I’m also biased as my office literally just had our annual harassment training yesterday.
Right?! Have you talked to them first? “Hey, harasser, you know you keep grabbing my ass and I don’t like that, could you not?” Literally every harasser will laugh in your face and say something like “You love it” to trivialize it. Any HR person knows that that’s now how that works.
Did you catch “Our 3rd party HR provider”? So they outsourced HR. How am I not even a tiny bit surprised?
Why is that an issue? Would you rather they investigate themselves and find no wrongdoing?
It’s not uncommon for HR to be an outside entity, to maintain a semblance of neutrality. Otherwise, it’s much much easier for internal HR teams to sweep things under the rug.
Oh I’m all for 3rd party oversight, but what it sounds like is this is one of those outsourced HR teams from overseas that are more or less paperwork pushers. They’re commonly used to avoid having to pay for actual HR that, you know, actually does human relations. These are separate from 3rd party oversights, which usually are separate from a full HR team.
They usually provide super super duper helpful 1-800 numbers where you, as an employee, can call and complain about something, feel better, gets logged in a report, and nothing then is done. I did work for consulting companies that used these and shockingly, they are terrible.
HR is not short for human relations. It’s short for human resources. Humans are resources.

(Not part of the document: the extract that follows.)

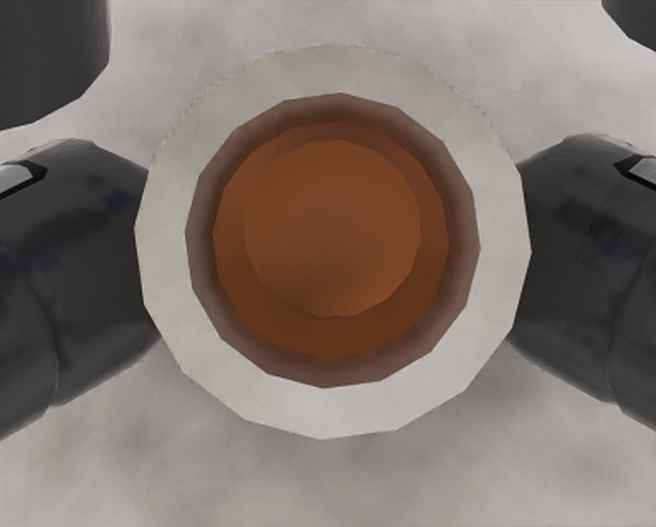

Because this was a meeting about generalized HR policies. If you have an issue with somebody usually the most corrective action is to talk to them. It can be a work issue, it can be a hygiene issue it can be just an annoyance issue, not everything has to be out and out battle in sexual harassment. Now if it is sexual harassment and you don’t feel comfortable escalating they did outline other pathways. But since this is generalized guidance they’re providing multiple avenues from the most effective and least laborious, to the most laborious and least effective.
They did say, if you aren’t comfortable talking to the person then go to management or fill in the anonymous form. Seems fine. Most inteepersonal stuff can be resolved by people just talking to each other, but if it is known the other party is an ass, just go to management. And HR is often outsourced at smaller corps, sames as payroll or IT can be.
“but the first question will be did you talk to them”. Definitely pushing that we’re going to encourage you to solve your own problems with your harasser
Sure, but often harassment starts out with a bully testing the waters and you can shut that down immediatly, and state your boundary. Then report if they break it. Not only is taking care of shit empowering, but if you have ever worked at a place with lots of catty people management can spend their whole day on petty bullshit instead of actual work. Also you can do both at once. I had that situation with this monster of a guy being verbal abusive to everyone. one day I lost it and told him ti eff right off and cut the stupid bullshit, then I walked right to my supervisor and said I just told the plant guy to eff off so you might get an earfull. He actually did come to talk to my boss, boss was like I think you heard him right. That guy was super amicable from that day on, he just needed to be put in his place.
I’m glad that worked for you, but that doesn’t mean it works for everyone, and it shouldn’t have to. Anyone should feel safe going and asking for help to stop someone they feel uncomfortable around.
I don’t see it as bias. It’s a good explanation, and I appreciate you taking the time!
Unless you count a few temp jobs, I’ve never worked in a corporate office.